If you do drink, your primary goal for the night is to retain your dignity. If you can't hold what you are drinking with one hand, it's probably too late for that. Hopefully one of your colleagues has enough decency to steer you into the back of a cab before you drag everyone to karaoke.
Dancing
Every workplace in the country has at least one bad dancer. Do not be this person! Those who can't dance shouldn't dance. Turn your ankle on the way to the event if that's what it takes.
Far worse than the bad office dancers are those people who can dance and who aren't shy about it. Make a mental note of these people, and take it upon yourself to swipe their stapler on Monday morning.
What to wear
Wear something, and continue to wear something until you crash-tackle the hat-stand in your own hallway. Don't let the cute guy from marketing or the humidity convince you otherwise.

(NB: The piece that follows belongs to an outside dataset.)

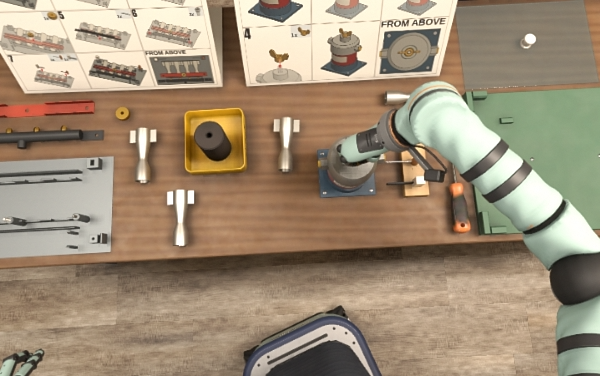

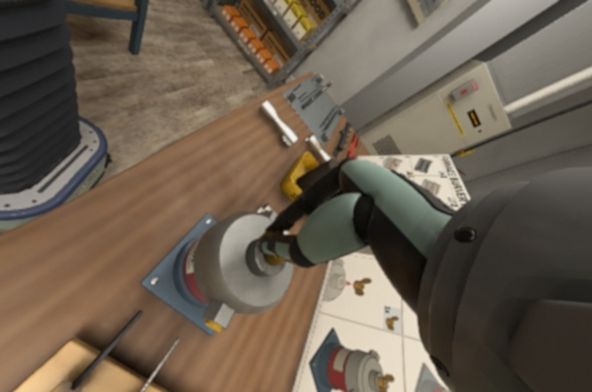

This isn't the time to start experimenting with your wardrobe. If you wouldn't wear it to work don't wear it. The exception to the rule is ‘tasteful' Christmas accessories (hats, earrings etc), which are mandatory.
The photocopier
Yes. Your bum would look big on this. Nothing useful has ever been photocopied during or after an office Christmas party. Why not play it safe and promote December as ‘paperless office month' and relocate the copier to another floor, building or time zone.
Love and other catastrophes
If you have a partner, bring them if you can. If you don't have a partner, this is not the night to find one. Every now and then you will hear the tale of the couple who got together at the office Christmas party and have been inseparable ever since. This story is an out and out lie.
If you are the hugs and kisses type you are entitled to one hug and/or kiss only. Going back for seconds is bordering on adultery.
After-shocks
Despite the most honourable of intentions things can always go wrong. The question then is what you should do if you did what you shouldn't do. The answer is absolutely nothing. Hopefully you work with people that are decent enough to know how embarrassed you are and the whole sorry saga will never come up.
If it does come up, smile politely and be thankful someone didn't post your festive faux-pas on YouTube.